他站起来,因方特早就已经开始盘算接下来的事情会怎么发展了。威洛比会坚持要自己拿那个箱子,这位老先生表现得一副身强体壮的样子,因方特得想个办法帮他服务,却又不开罪他。他在自己的父亲身上见识过这种情况。他老爸还住在马萨皮夸家里的时候,老是坚持要帮儿子从车子后车厢里搬出行李箱。他跟着老先生到书房里。但是,没办法,在因方特还没想出该怎么做的时候,威洛比就已经双手抬起箱子,嗯啊一声,微微咧嘴,把箱子摆在客厅的东方地毯上。
“讣闻在最上面。”他说,“我很确定。”
因方特掀开硬纸箱的盖子,看见一张《灯塔光明报》的剪报:“罗伊·平察瑞里,五十八岁,资深教师。
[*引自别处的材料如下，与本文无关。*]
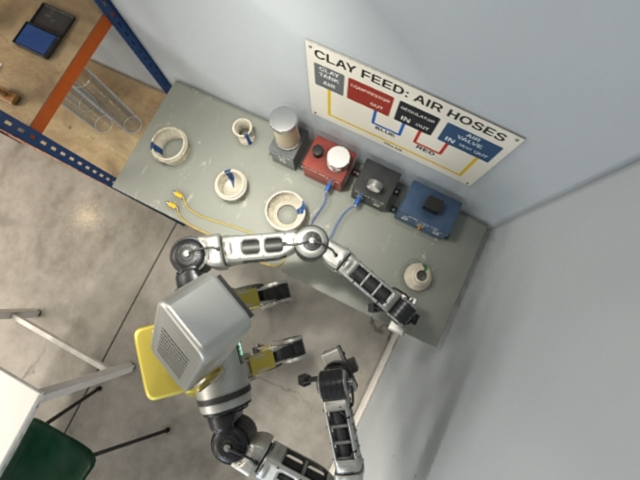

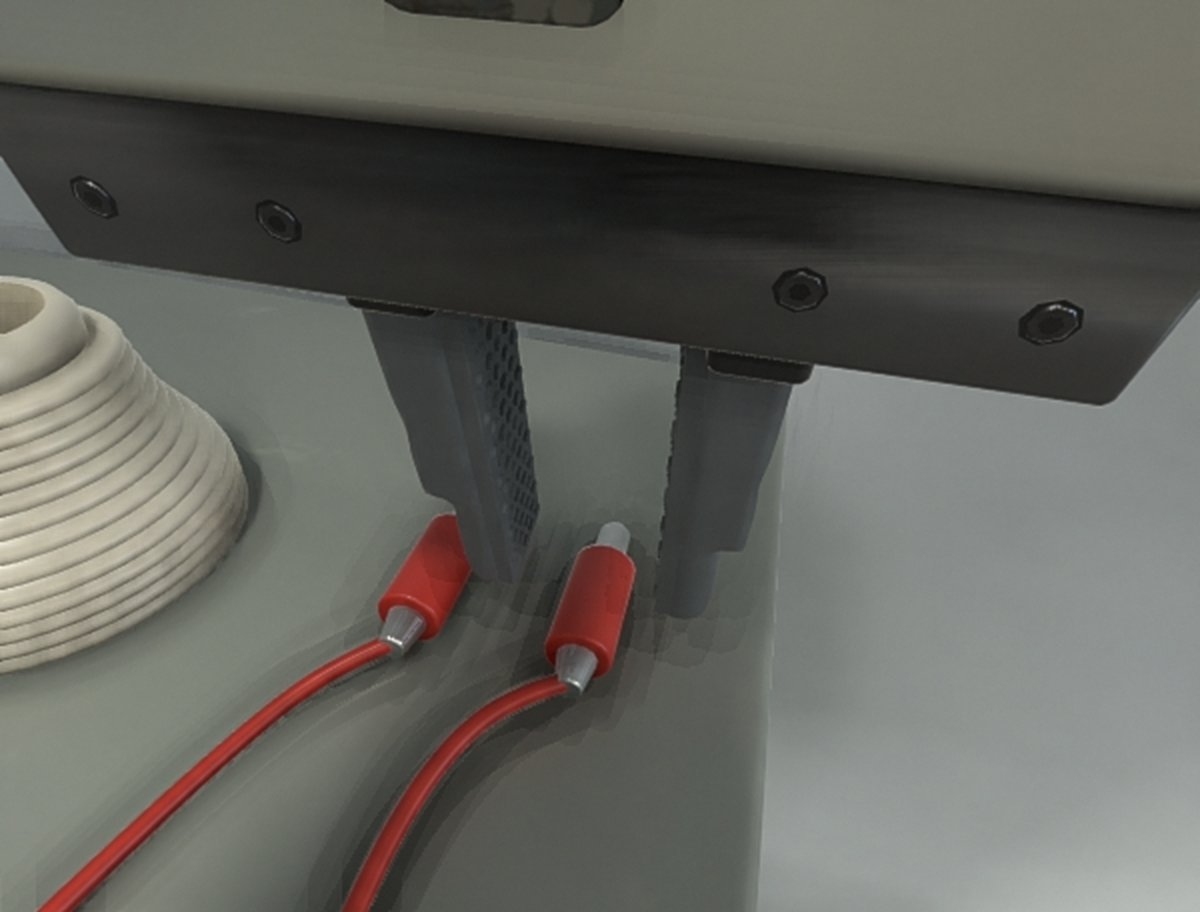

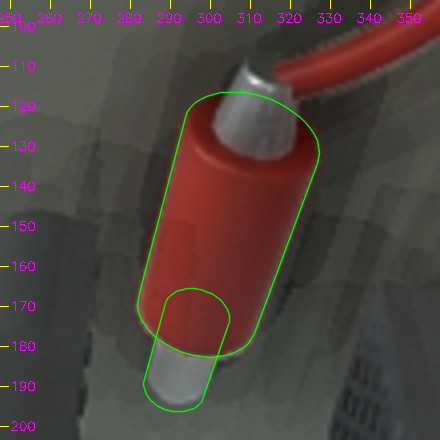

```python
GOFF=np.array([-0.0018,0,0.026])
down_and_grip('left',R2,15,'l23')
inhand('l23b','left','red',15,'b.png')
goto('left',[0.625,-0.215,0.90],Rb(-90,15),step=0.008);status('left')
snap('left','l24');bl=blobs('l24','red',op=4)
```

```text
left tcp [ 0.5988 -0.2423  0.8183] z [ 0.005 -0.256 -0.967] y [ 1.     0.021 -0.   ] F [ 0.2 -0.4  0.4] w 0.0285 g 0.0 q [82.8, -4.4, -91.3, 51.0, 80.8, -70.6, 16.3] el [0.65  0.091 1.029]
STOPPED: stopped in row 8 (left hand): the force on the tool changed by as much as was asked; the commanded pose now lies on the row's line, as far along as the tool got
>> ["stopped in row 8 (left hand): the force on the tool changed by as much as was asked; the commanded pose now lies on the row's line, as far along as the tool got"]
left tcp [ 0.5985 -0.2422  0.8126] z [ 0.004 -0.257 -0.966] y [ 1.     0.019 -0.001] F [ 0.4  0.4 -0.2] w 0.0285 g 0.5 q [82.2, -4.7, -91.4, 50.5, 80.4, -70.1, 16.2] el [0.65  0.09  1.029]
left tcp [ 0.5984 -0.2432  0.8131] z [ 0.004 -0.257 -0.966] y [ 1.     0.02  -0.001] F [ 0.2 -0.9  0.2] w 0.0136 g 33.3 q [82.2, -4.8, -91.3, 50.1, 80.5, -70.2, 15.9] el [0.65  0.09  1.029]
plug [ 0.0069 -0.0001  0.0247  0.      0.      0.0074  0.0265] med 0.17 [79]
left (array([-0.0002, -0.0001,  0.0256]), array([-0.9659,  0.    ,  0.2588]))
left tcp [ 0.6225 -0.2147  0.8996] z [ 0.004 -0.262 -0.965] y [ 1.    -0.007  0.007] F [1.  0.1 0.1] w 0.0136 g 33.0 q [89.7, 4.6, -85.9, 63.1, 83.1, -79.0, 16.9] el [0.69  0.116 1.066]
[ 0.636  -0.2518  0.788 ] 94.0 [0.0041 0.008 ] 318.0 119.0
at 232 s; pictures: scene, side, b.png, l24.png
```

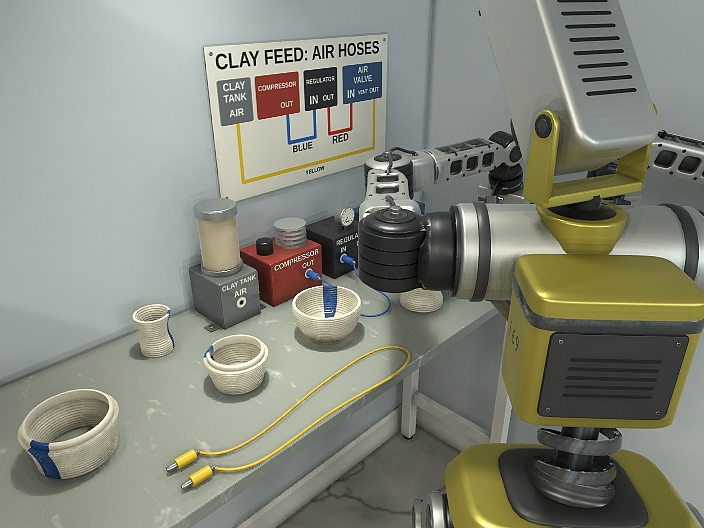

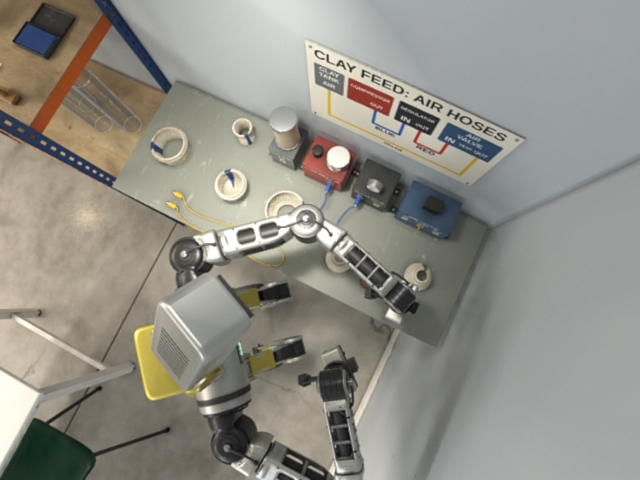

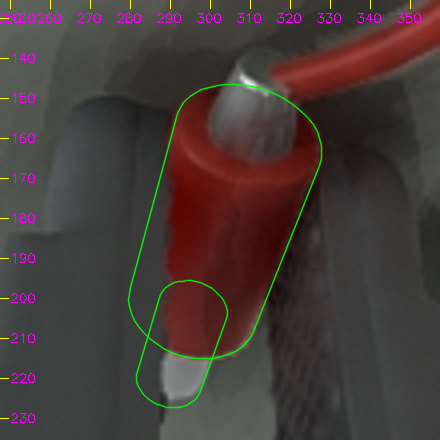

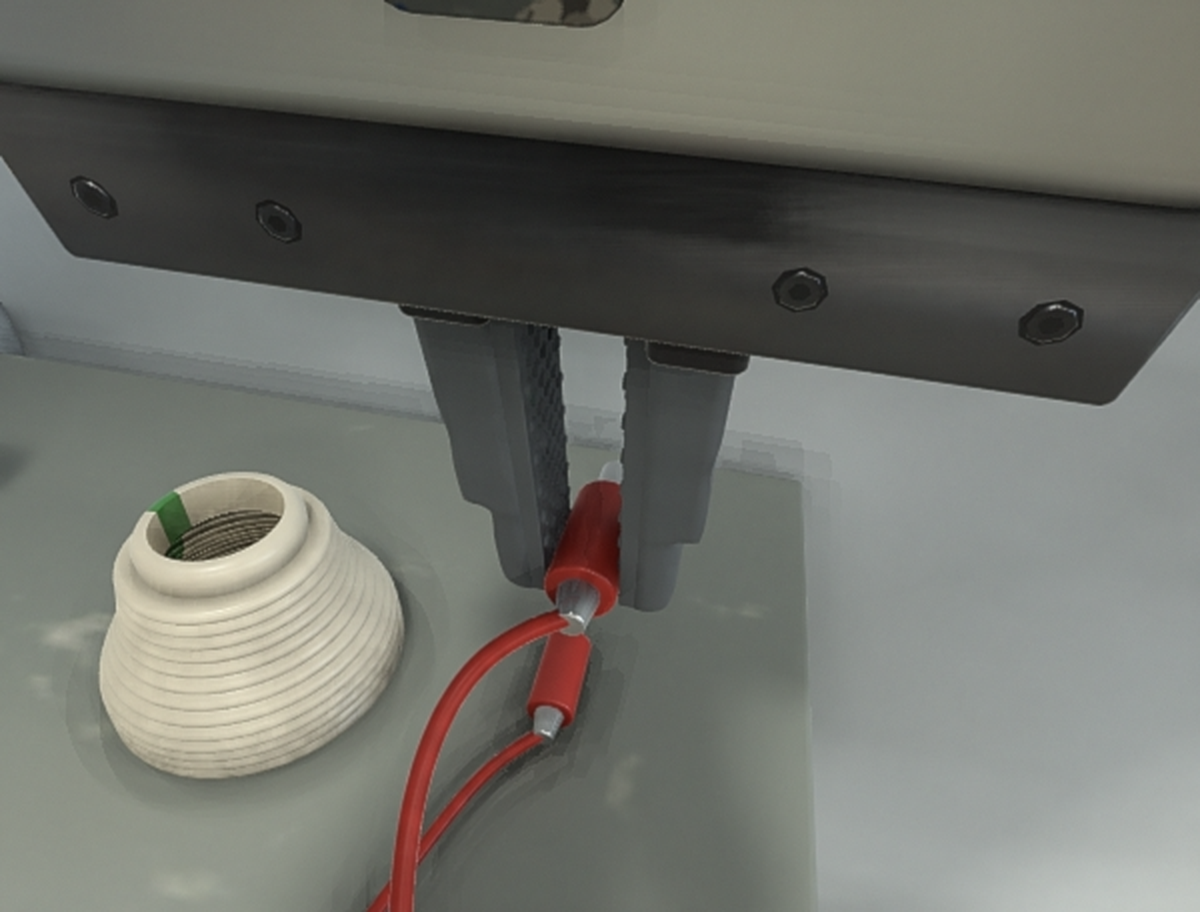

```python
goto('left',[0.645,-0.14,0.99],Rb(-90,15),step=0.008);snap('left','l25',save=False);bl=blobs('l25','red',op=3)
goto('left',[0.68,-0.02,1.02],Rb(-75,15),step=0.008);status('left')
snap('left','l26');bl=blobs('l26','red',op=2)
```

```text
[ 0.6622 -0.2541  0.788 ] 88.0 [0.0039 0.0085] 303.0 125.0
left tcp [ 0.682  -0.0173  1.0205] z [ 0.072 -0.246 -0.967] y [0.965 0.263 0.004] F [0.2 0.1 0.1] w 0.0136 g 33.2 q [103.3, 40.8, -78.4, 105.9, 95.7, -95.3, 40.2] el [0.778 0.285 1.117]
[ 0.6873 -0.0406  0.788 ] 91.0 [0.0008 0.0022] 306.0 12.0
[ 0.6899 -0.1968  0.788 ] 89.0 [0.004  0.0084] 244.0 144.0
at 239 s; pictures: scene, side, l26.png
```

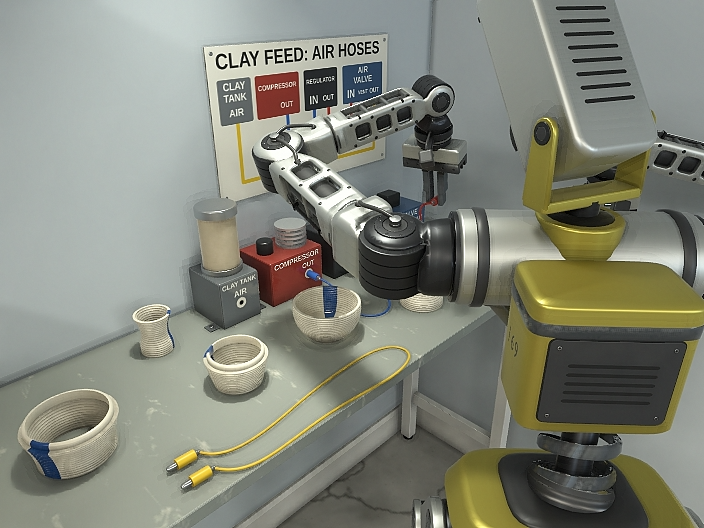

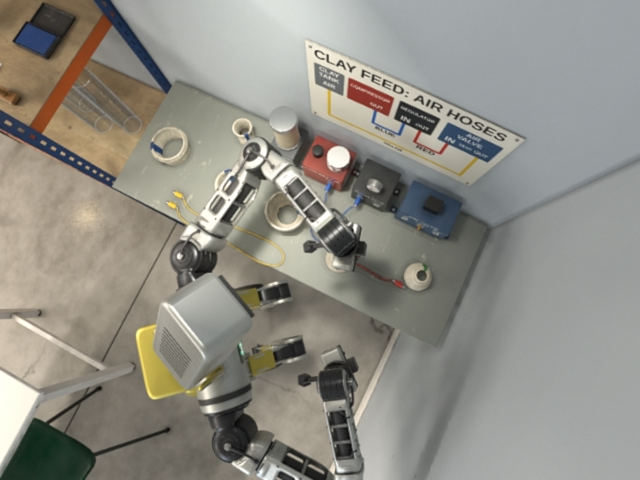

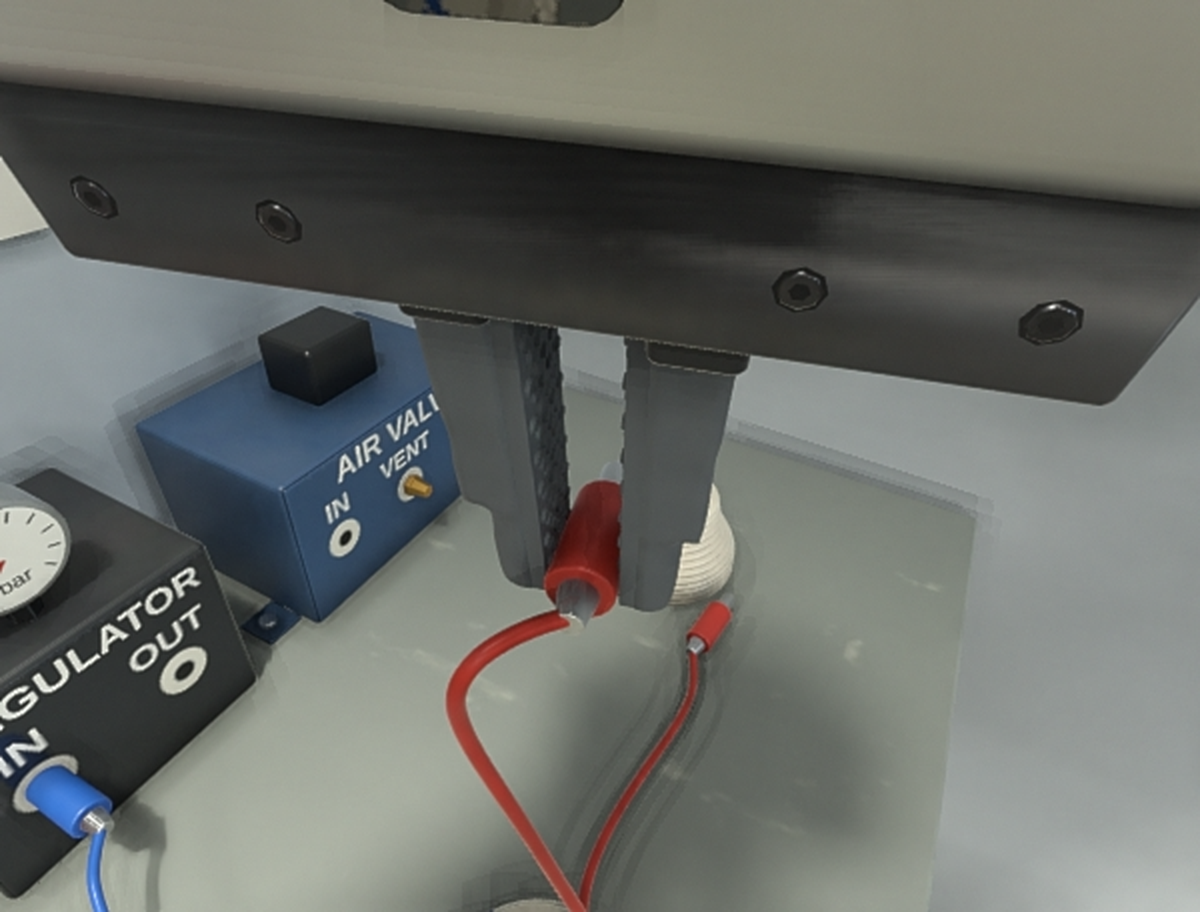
”配上的是一张多年之前的照片,搞不好是二十年前的,这在讣闻版上应该是司空见惯的事吧。死者怪异的虚荣心,因方特想。这家伙有黑色的头发、黑色的眼睛,在黑白照片上像一团乌云,端个架子,俨然自认是梦中情人。第一眼看来,他长得还可以。但是再仔细端详个几秒钟,缺点就一一显露出来——柔弱的下巴、微带鹰钩的鼻子。
“肺炎并发症。”威洛比回忆说,“通常是艾滋病的代名词。”
“那么他是同性恋罗?这和贝塞尼家姐妹失踪的案件怎么会扯上关系? ”
“就像讣闻里头提到的,他长期担任市立和郡立学校的乐团老师。一九七五年,他在罗克格伦中学教书,珊妮是他的学生。周末的时候他也兼职表演——在乔丹齐特乐器行卖风琴。就在保安广场购物中心里。 ”
“帅啊,老师,警察,和他们的兼职工作。我们替社会扛起重担,却还需要兼职打工。什么都没改变,对吧?”
威洛比面无表情,一副听不懂的样子。因方特猛然想起,这人很有钱,他从来就不知道靠警察的薪水勉强过活是什么滋味。你可真好命啊。